Widespread changes to the CMS risk adjustment model are coming in 2024. Although the final details, the anticipated impact of the changes, and what it will mean for risk adjustment are yet to be seen, we wanted to give you some insight into the details of these proposed changes.
Disease + disease interaction modifiers is another variable impacted by v28. (For example, if a patient is coded with both diabetes and CHF, an additional modifier is added to the score). Although HCCs were rearranged into new categories, all of the interaction categories from v24 are still present in v28, with one exception: immune disorders + cancer. The interaction of immune disorders and cancer traditionally added an additional RAF of 0.6-0.8 to each patient.

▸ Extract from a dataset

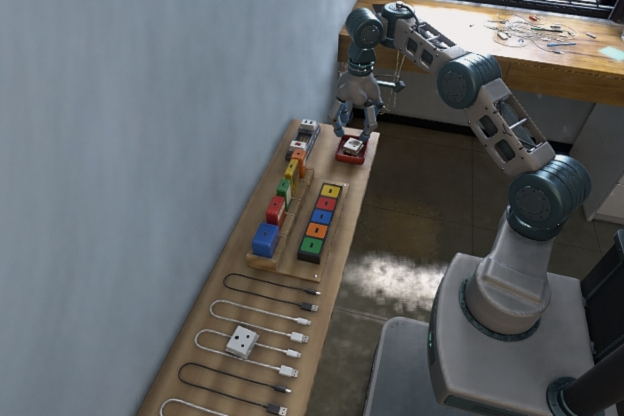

Looking at the values of the interaction categories, the value of most groups decreased by 12% – 70%. Notably, two particular groupings had substantial increases and deviated from the other trends. These are the interaction of CHF and diabetes and the interaction between CHF and arrhythmias, both in partially dual-eligible aged populations, with an increase of 31% and 25%, respectively.
The v24 model of managed care used ICD-9 codes as its basis for HCC categorization. CMS has now transitioned to ICD-10 as its reference, allowing for more specificity in charting and grouping. In v28, the total number of HCCs increases from 86 to 115, while the number of codes that map to an HCC diagnosis decreases from 9,797 to 7,770. CMS separates the 115 HCCs into 26 groupings of conditions, and conditional hierarchies are also contained in these groupings.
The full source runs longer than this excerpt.